The countries that contribute the most to European production (EEA39) are Norway (approximately 46 % of total European production), followed by Spain, Turkey, the United Kingdom, France, Italy, and Greece. These seven countries account for 90 % of all aquaculture production in Europe. (FAO 2022).

When compared to aquaculture growth at world level, EU production has been almost stagnant.

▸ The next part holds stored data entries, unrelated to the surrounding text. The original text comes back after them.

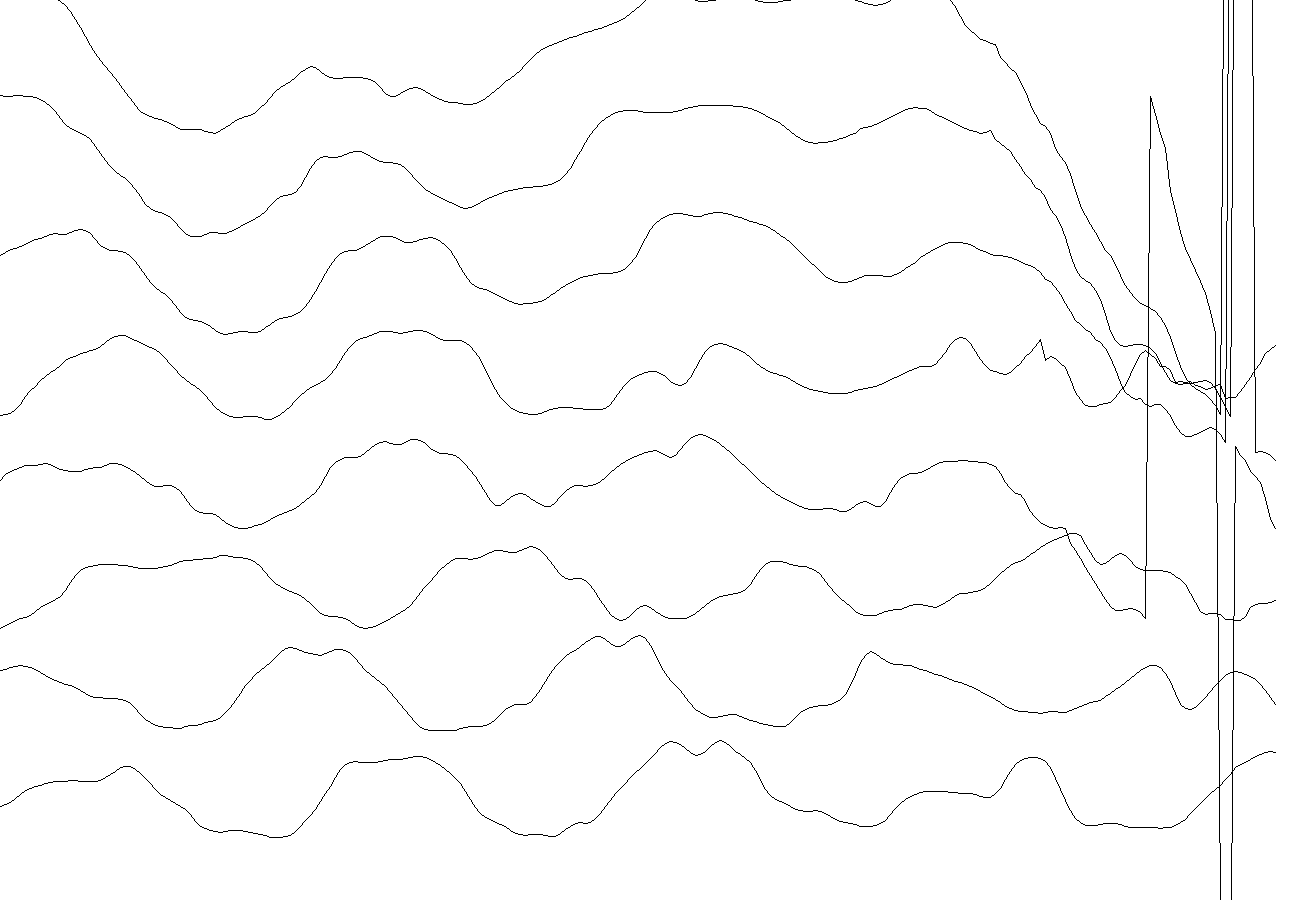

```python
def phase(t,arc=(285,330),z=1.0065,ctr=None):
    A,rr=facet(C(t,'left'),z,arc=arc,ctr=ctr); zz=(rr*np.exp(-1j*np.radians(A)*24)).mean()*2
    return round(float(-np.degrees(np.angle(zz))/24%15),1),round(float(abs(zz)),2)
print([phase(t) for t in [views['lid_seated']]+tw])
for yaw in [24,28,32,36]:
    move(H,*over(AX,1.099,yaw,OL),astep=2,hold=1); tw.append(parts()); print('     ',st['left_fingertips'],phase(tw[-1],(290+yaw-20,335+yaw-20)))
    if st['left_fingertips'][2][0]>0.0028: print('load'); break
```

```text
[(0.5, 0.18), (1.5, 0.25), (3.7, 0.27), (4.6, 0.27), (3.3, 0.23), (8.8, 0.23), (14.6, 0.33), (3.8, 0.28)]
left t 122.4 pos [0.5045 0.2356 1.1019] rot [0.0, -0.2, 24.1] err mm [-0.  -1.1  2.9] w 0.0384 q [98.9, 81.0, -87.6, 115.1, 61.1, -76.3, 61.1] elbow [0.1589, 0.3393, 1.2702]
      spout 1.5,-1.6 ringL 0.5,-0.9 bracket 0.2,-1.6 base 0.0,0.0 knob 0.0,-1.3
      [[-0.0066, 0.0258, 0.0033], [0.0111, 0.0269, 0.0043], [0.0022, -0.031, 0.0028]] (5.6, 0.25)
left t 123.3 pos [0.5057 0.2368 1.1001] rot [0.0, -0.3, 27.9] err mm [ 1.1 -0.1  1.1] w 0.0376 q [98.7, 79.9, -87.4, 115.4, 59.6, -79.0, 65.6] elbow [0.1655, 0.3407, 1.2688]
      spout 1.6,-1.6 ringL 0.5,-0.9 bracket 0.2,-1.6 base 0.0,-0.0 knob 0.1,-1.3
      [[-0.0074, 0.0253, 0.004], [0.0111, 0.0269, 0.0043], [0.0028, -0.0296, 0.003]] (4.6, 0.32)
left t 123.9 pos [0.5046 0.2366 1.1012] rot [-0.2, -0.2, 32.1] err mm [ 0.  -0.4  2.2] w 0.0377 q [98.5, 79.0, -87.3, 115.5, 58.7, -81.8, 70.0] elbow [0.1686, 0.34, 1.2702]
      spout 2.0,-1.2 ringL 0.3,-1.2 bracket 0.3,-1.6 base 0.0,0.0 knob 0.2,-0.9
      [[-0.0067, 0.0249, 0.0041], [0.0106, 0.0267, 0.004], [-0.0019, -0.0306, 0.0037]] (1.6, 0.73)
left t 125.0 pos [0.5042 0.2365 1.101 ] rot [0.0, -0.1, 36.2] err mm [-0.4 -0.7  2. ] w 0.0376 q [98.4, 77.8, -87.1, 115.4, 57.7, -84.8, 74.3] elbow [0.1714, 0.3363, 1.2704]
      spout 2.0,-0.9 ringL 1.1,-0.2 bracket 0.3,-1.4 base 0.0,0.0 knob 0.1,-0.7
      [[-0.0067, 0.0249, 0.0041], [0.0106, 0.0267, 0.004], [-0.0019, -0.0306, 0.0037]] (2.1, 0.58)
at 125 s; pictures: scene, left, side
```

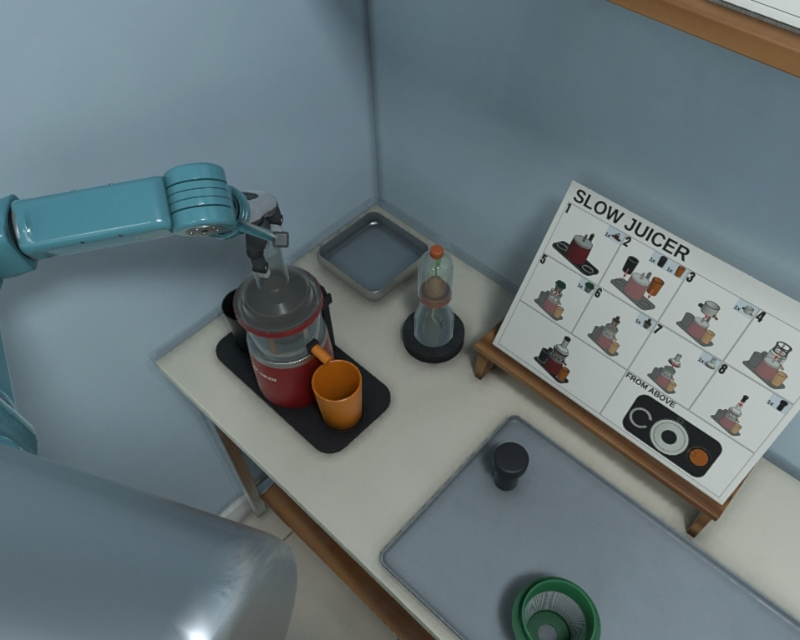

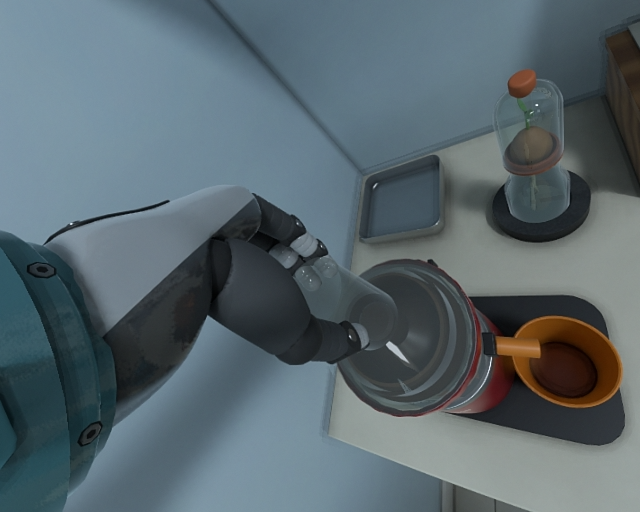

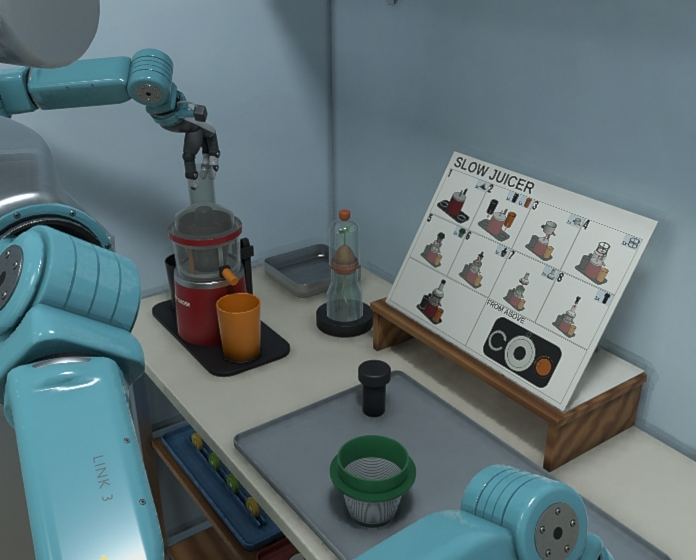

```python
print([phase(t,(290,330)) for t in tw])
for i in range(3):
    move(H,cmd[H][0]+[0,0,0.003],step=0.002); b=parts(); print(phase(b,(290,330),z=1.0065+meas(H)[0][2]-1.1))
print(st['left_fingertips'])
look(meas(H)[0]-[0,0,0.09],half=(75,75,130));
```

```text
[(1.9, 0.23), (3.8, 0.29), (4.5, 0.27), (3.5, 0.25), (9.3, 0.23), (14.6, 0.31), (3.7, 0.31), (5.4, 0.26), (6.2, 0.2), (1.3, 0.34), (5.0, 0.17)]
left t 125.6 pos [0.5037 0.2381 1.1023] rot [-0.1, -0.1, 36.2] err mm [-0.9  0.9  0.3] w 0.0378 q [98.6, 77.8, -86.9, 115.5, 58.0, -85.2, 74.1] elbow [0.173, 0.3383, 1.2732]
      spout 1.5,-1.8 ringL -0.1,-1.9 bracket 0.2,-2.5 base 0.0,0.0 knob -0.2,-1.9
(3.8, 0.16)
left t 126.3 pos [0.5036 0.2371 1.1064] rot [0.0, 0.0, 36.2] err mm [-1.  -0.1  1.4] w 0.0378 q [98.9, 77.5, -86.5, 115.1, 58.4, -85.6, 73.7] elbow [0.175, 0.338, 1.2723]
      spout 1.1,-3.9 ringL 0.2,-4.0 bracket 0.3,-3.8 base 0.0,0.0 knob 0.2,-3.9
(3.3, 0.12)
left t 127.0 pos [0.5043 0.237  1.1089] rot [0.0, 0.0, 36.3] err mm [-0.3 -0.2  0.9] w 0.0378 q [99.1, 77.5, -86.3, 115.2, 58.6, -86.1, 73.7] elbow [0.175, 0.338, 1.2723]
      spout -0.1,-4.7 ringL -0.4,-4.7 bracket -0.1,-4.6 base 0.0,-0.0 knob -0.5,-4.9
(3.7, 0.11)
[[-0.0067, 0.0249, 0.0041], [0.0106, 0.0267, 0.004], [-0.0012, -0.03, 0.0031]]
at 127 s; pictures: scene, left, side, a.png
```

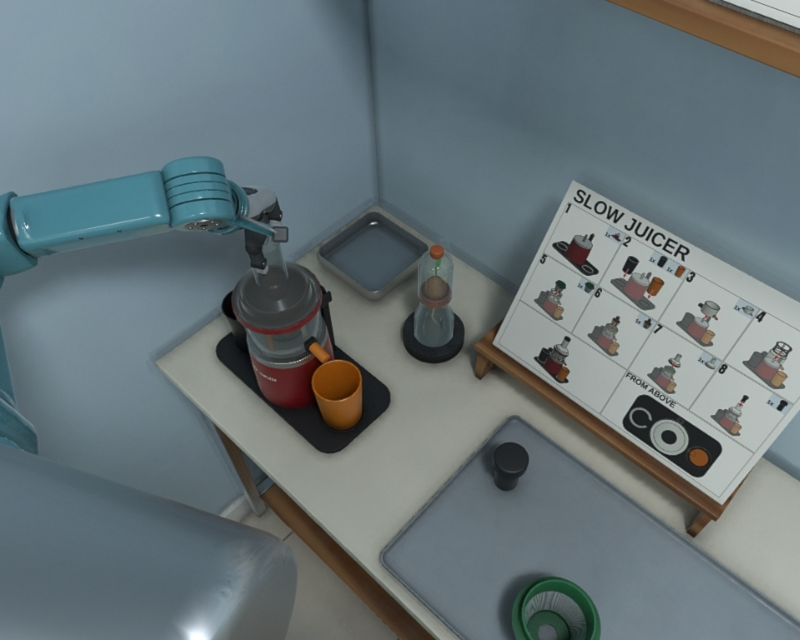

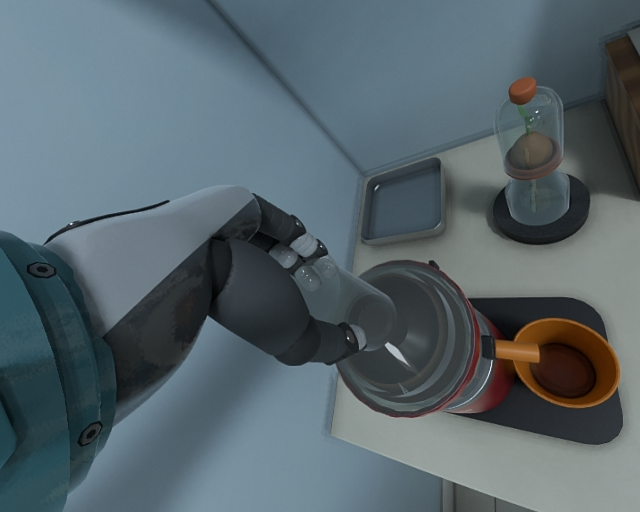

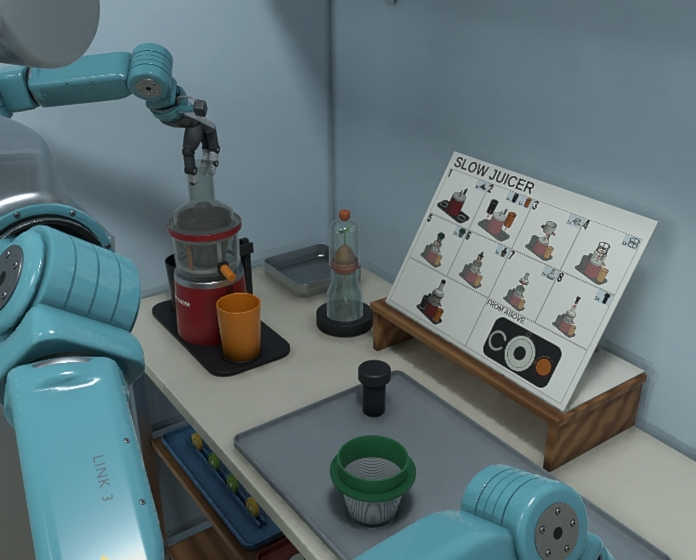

The growth rate of fish aquaculture in EU-27 since 2000 has been exceptionally low, with fish aquaculture growing at 1,1% per year (annual average growth) and molluscs species at 2,8%. If Norway and Turkey are included, the total amount increases to 4%. At the global level, fish aquaculture annual average growth is at 4,3%. (FAO, 2022, https://www.fao.org/fishery/en/topic/166235).

Precision aquaculture is a technologically sophisticated approach in the aquaculture sector aimed at incorporating advanced tools and methodologies to boost the autonomy of monitoring both biotic and abiotic variables in the facilities, fostering a more efficient farm management. The objective is to elevate the standards of animal welfare, mitigate environmental impacts and enhance the economic viability of aquaculture facilities. Precision aquaculture aims to empower producers to monitor more efficiently and document biological processes inherent to their facilities and is characterized by the integration of cutting-edge sensor technologies, statistical analysis methodologies, and sophisticated artificial intelligence (AI) technologies.